И ровным, размашистым шагом ушел прочь.
Дома Витька не ночевал, где пропадал днем, неизвестно, а в среду к шести появился под веркиным окном. Верка, как всегда, опаздывала. Поправляя на ходу прическу, выскочила из подъезда и сразу же заспешила.
– Как дела? Чего кислый? Идем?
И сорвалась, ожидая его за собой. Но Витька спешить не стал.
– Ты извини, – сказал он бесцветно, – но больше я к нему не пойду…
– К кому? – удивилась Верка и крашеные её ресницы дрогнули.
– К этому… – Витька неопределенно махнул рукой. – Из сорок седьмой.
Верка споткнулась, и, чтобы не упасть, ухватила его за рукав:
– Вот, блин, каблук сломала! – и запрыгала на одной ноге. – Неси на скамейку!..
Витька не шелохнулся. Потом нагнулся и аккуратно её обул. Каблук был там, где ему положено, и Верке пришлось на него посмотреть.
– Ты что подумал? – изумилась она. – Ты что вообразил? – и звонко, по-настоящему рассмеялась, – Маргарита Сергеевна живет напротив!..
– Да, – неловко подтвердил Витька, – напротив.
Сунул ей забытые «Уроки» и заспешил на подлетевший с Петровки трамвай. Взглянув на книгу, Верка покраснела.
– Витька, Литкевич, стой!.. – и вдруг озлобилась. – Ну и иди, идиот, пацан, сволочь! И всем расскажи, шпион!..
Но Витька её не слышал. У него было много дел: военкомат, институт, Клёпа.
А вечером он укладывал рюкзак и монотонно оправдывался:
– Всех забирают… И Серёжку Голованова, и Славку…
– Но ведь у тебя отсрочка была! – сокрушалась мать.
– Я летом сессию завалил.
И так же монотонно отвечал Верке по телефону.
– Витька, глупый, что ты наделал! – кричала она из автомата. – Ты попал в команду двести восемьдесят! У папы знакомый в военкомате, это Афган!..
– Опять на улицу раздетая выскочила? – вяло попрекал ее Витька.
– Да послушай ты, папа говорит, еще не поздно, еще можно все изменить! Да стань же ты хоть немного взрослей!..
Но Витька не становился.
– Не выскакивай к автомату в тапках, – наставлял он и вешал трубку.
На вокзал Витька провожать себя не позволил. Расцеловал в первый раз папу Васю, обнял мать и растворился в толпе таких же, как он, стриженных и смешных.

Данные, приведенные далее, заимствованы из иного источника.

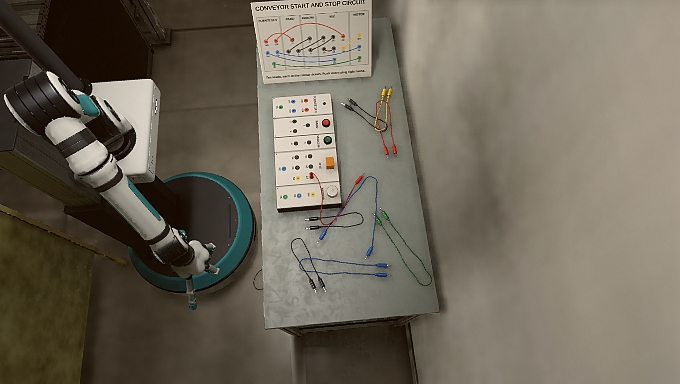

А осенью весь подъезд поднял на ноги страшный, звериный вой. Всполошившиеся соседи выскакивали на площадки и испуганно переглядывались.
– Что это?
– У кого?
– В девятнадцатой…
Витькина мать билась головой о стену. Перепуганный папа Вася бегал вокруг неё и капал валериану мимо стакана.
– Витя, кровиночка!
И все вокруг заметили, что мать у Витьки маленькая и седая. А внизу стояли на лестничной площадке и зло переругивались двое военных с расстроенными и черными от загара лицами.
– Ну, блин, чтобы я ещё кого согласился везти!..
– Это же надо раньше извещения успеть…
– А что мне было, в камеру хранения его сдавать? И ждать, пока бумажка придет?
Папа Вася нелепый в своей пижаме и белый спустился к ним и трясущимися губами сложил:
– А как… он?
Военные посмотрели на него хмуро и подозрительно, но, видно, сообразили, кто, и один неохотно из себя выдавил:
– Когда обложили, гранатой себя рванул… Хорошо умер.
– Хорошо, – согласился папа Вася, и, всхлипнув, сел, как был, на оплеванный грязный пол.
Хоронили Витьку быстро. Похороны старались провести раньше, чем слух о них облетит город, но город был. Пьяный Клёпа рвал на себе рубашку и кричал, что пойдёт в Афган, были учителя из шестьдесят третьей и тридцать седьмой и стайка напуганных однокурсниц. Витькину мать оттаскивали от гроба и говорили слова. Смотрели, и, придавленные медью оркестра, о чем-то неуместно громко шептались. С кладбища расходились оглушённые и растерянные, как будто не понимали, почему в гробу, почему Витька? И еще заметили, что больше всех убивается почему-то и ближе всех держится к его матери несчастная, зарёванная Ленка Самохина. А потом рядом с ним положили Голованова, и Витьку забыли.
Некоторое время к его матери ещё заходили, но с каждым месяцем реже, – событие для большого города было всё-таки небольшим.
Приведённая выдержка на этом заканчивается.